The stir-fry at the Land Spring Garden restaurant was standard Chinese fare: aubergines, eggs and green pepper, chilli chicken.

But this was no ordinary restaurant and the food was literally out of this world: it had been cooked using mutant giant vegetables from space.

The Land Spring Garden, in Sunhe, near Beijing, is China's first speciality restaurant serving what the government hopes will one day feed its enormous population: nuclear fruit and veg.

This week China's second manned space mission came to earth in the grasslands of Inner Mongolia. It was a stepping stone, the government said, on the road to putting a man on the moon.

The programme is another sign of Beijing's bold, some would say unrestrained, ambition to become a world power.

Another example was some of the space capsule's contents, also heralded upon landing in the state media this week: plant seeds. For China has the world's largest, perhaps only, programme to mutate seeds in space to improve yield and size of their crops.

The menu at Land Spring Garden is the result. This year the vegetables have begun to hit the open market. The project began in 1987 when the first seeds sent up in a Chinese rocket and exposed to the galaxy's background radiation in zero gravity were found to show a variety of mutations.

Since then spacecraft have regularly carried seeds in hundreds of different varieties. Those that have shown promise are bred further, for at least four years each, until super-strains have been developed.

"The experiment results show vitamin content of vegetables grown from space seeds is 281.5 per cent of that of ordinary vegetables," the state media said, with customary precision.

The vegetables that have shown most promise have been aubergines, green peppers and tomatoes. The aubergines are almost the size of footballs, while the tomatoes have higher yields and the green peppers have more flavour. Staples such as rice and wheat have also shown promise.

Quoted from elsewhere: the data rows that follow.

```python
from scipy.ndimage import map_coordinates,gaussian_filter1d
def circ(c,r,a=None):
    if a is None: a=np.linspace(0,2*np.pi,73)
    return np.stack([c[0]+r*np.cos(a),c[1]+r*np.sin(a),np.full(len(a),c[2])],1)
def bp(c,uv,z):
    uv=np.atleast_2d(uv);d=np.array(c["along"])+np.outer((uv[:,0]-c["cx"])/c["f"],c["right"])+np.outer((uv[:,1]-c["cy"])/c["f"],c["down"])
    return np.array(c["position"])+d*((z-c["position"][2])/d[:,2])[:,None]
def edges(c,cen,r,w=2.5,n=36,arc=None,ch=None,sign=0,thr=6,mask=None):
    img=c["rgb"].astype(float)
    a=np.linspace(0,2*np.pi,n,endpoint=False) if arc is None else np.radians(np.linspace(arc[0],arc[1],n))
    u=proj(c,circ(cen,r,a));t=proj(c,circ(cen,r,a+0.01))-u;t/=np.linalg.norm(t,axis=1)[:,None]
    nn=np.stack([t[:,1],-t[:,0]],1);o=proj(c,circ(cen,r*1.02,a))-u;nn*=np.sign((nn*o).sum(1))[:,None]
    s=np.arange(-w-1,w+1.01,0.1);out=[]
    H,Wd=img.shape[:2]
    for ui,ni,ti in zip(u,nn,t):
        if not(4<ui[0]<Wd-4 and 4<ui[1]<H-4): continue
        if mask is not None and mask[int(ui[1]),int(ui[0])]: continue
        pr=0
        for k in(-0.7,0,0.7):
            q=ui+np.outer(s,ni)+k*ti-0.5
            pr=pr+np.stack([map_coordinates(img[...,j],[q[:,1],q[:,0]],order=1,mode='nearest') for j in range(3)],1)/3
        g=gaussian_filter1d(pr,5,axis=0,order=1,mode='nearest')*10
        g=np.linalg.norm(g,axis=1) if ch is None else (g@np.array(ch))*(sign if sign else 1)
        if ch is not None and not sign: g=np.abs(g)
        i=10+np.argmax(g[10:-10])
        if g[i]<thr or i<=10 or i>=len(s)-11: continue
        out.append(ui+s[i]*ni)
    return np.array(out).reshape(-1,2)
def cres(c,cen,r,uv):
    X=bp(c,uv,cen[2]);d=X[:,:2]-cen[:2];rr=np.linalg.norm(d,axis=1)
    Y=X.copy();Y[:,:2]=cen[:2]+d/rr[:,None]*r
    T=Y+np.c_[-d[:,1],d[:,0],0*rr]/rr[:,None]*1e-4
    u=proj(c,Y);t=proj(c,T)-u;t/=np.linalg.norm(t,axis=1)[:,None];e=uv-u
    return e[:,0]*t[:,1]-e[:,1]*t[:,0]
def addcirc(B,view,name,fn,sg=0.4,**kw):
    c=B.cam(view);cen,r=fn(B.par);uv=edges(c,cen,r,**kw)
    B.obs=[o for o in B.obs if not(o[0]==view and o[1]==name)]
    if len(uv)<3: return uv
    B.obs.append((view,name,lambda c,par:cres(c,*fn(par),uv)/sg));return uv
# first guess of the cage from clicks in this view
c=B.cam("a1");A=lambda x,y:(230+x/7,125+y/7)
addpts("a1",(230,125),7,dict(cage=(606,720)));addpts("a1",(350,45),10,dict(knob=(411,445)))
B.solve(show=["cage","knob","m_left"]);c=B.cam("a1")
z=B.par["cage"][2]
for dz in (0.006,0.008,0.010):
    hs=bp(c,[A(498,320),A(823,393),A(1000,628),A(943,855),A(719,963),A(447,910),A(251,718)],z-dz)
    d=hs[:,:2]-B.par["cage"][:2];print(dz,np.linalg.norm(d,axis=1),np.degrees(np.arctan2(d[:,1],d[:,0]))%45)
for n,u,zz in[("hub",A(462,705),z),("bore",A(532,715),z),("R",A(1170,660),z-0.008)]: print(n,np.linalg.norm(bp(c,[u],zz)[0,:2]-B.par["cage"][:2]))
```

"The changes are small - the useful genetic difference is 0.3 per cent," said Prof Liu Luxiang, of the Chinese Academy of Agricultural Science. "After three to four generations over several years, a stable strain will form. It is not just a question of sending it into space then saying they are space seeds."

Prof Liu dismissed fears that subjecting food to radiation could be dangerous. "It is just speeding up natural change," he said. As a regular tester of space food, he said: "I have mainly eaten space green pepper. It does not look nice and it is wrinkled, but it tastes crispy and sweet."

Nevertheless, scientists in the West are sceptical, pointing out that radiating seeds on the ground has the same effect but outside China would not be tolerated by consumers hostile to genetically modified food.

At the farm to which the Land Spring Garden restaurant is attached, managers hope to go into full production in time for the Beijing Olympics in 2008.

"We have 30 types of space vegetables here and even space flowers," said Zhang Hongxiang, who was holding a 5ft long calabash, also known as spaghetti squash. He claimed that the biggest advantage was not the extra size but the high yield and better taste.

This was confirmed by Huang Yumei, who was sorting through a pile of extra-long red chilli peppers. "I warn you, they are extra spicy," she said.